He would pick up the ball on his right flank, feign to go down towards the byline, then cut inside and score. And then he would do it again. True, there were variations. Sometimes he would score at the near post and sometimes he would take a few more steps inside the penalty area, or just outside it, and score at the far post. Sometimes he would shoot low and sometimes he would shoot high.

It may sound simple but it wasn’t. And here’s the thing: it was a pleasure to see him do it. Over and over again.

On Thursday the Dutchman, who left Bayern Munich at the end of last season, announced that he was retiring at the age of 35 after 19 years of professional football.
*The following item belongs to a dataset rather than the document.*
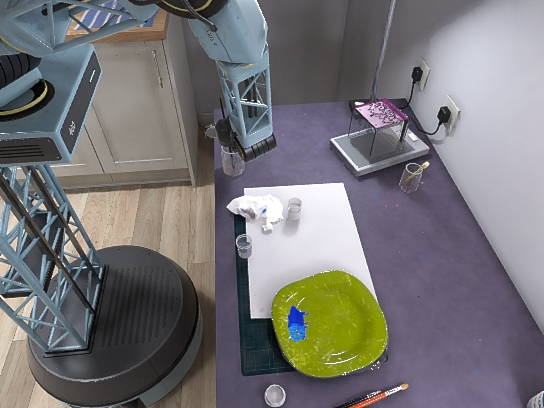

In a statement he said that injuries had taken their toll and that it no longer made sense to carry on. “My love for the game and the conviction that I can still take on the world was up against the reality … that I’m no longer a youngster of 16 who has no idea what injures can do to you,” he said.

He added that it was time to “spend more time with my wife and children and enjoy all the good things that lie ahead for us” and it makes sense. Robben has won the Champions League, the Eredivisie, the Premier League, La Liga and no fewer than eight Bundesliga titles.

He reached the World Cup final in 2010 and finished third four years later. He has won 16 cup finals and several individual awards. There was nothing more for him to achieve, especially with injuries starting to slow him.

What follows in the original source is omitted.